The Administrative State
Title | The Administrative State PDF eBook |
Author | Dwight Waldo |
Publisher | Routledge |
Pages | 384 |
Release | 2017-09-04 |
Genre | Political Science |
ISBN | 1351486330 |
This classic text, originally published in 1948, is a study of the public administration movement from the viewpoint of political theory and the history of ideas. It seeks to review and analyze the theoretical element in administrative writings and to present the development of the public administration movement as a chapter in the history of American political thought.The objectives of The Administrative State are to assist students of administration to view their subject in historical perspective and to appraise the theoretical content of their literature. It is also hoped that this book may assist students of American culture by illuminating an important development of the first half of the twentieth century.
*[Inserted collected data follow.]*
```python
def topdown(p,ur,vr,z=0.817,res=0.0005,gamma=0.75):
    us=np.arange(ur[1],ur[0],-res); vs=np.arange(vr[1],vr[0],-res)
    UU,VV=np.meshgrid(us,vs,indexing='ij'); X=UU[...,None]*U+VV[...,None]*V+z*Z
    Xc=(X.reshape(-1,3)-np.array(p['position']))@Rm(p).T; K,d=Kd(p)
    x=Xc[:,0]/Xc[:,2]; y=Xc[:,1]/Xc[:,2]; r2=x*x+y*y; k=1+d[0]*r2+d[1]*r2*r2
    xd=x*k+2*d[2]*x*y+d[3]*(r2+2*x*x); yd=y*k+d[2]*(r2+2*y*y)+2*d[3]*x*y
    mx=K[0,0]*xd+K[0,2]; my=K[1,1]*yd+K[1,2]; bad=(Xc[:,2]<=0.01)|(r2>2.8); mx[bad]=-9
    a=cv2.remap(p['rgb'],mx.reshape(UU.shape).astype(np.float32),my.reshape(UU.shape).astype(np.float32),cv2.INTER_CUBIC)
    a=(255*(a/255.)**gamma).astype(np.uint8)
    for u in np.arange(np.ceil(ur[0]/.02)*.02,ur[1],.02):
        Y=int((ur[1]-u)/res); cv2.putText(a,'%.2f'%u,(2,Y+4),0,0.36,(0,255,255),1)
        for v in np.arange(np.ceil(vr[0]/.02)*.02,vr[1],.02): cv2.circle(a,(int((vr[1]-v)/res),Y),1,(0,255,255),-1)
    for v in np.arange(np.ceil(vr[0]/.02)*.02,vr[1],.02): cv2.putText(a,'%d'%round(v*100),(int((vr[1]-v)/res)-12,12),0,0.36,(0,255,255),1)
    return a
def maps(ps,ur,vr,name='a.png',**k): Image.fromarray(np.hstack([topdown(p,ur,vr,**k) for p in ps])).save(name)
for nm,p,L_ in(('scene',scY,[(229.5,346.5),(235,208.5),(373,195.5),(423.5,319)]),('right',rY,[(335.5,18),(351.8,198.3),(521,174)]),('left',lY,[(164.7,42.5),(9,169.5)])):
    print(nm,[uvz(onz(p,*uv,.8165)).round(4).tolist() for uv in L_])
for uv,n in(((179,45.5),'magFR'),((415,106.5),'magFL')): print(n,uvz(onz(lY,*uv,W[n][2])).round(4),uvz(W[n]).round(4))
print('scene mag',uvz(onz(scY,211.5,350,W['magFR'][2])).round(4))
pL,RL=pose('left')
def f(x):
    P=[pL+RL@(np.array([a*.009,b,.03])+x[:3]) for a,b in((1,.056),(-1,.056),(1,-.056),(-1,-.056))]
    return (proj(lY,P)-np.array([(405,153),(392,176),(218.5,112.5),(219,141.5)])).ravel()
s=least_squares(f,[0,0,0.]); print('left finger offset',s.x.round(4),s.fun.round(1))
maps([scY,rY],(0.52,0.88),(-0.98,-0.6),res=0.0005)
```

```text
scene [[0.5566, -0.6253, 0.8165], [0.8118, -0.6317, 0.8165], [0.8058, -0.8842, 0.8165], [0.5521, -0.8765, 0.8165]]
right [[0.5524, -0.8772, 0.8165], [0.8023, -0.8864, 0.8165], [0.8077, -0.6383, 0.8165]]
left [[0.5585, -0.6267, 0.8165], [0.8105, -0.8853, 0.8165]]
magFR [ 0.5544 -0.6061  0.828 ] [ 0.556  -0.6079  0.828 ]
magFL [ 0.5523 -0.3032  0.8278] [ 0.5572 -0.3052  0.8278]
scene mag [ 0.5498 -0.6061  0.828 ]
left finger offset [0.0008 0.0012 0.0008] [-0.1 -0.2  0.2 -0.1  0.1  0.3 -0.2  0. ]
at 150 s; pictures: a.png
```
It thus should serve political scientists whose interests lie in the field of public administration or in the study of bureaucracy as a political issue; the public administrator interested in the philosophic background of his service; and the historian who seeks an understanding of major governmental developments.This study, now with a new introduction by public policy and administration scholar Hugh Miller, is based upon the various books, articles, pamphlets, reports, and records that make up the literature of public administration, and documents the political response to the modern world that Graham Wallas named the Great Society. It will be of lasting interest to students of political science, government, and American history.
In Re Barnes
Title | In Re Barnes PDF eBook |
Author | |
Publisher | |
Pages | 20 |
Release | 1991 |
Genre | |
ISBN |
Administrative Justice in the 21st Century
Title | Administrative Justice in the 21st Century PDF eBook |
Author | Michael Harris |
Publisher | Bloomsbury Publishing |
Pages | 619 |
Release | 1999-04-01 |
Genre | Law |
ISBN | 184731337X |
The idea of administrative justice is central to the British system of public law, more embracing than judicial review, or even administrative law itself. It embraces all the mechanisms designed to achieve a proper balance between the exercise of public and quasi-public power and those affected by the exercise of that power. This book contains revised versions of the papers given at the International Conference on Administrative Justice held in Bristol in 1997. Forty years after the publication of the Franks Committee report on Tribunals and Inquiries, the conference reflected on developments since then and sought to provoke debate about how the future might unfold. Participants included policy makers, tribunal chairs and ombudsmen, other decision-takers as well as academics - a formidable combination of expertise in the operation of the administrative justice system. Among the themes addressed in the papers are the following: the effect of the changing nature of the state on current institutions; human rights and administrative justice; the relationship between decision taking, reviews of decisions, and the adjudication of appeals; and the overview of administrative justice, taking into account lessons from abroad. The new millenium provides an opportunity for the reappraisal of the British system of administrative justice; this volume presents an indispenable repository of the ideas needed to understand how that system should develop over the coming years. Contributors: Michael Adler, Margaret Allars, Dame Elizabeth Anson, Lord Archer of Sandwell, Michael Barnes, Julia Black, Christa Christensen, David Clark, Gwynn Davis, Godfrey Cole, Suzanne Day, Julian Farrand, Tamara Goriely, Michael Harris (Ed), Neville Harris, Tony Holland, Terence Ison, Christine Lally, Douglas Lewis, Rosemary Lyster, Aileen McHarg, Walter Merricks, Linda Mulcahy, Stephen Oliver, Alan Page, Martin Partington (Ed), David Pearl, Jane Pearson, Paulyn Marrinan Quinn, John Raine, Andrew Rein, Alan Robertson, Roy Sainsbury, John Scampion, Chris Shepley, Caroline Sheppard, Patricia Thomas, Brian Thompson, Nick Wikeley, Tom Williams, Jane Worthington, Richard Young.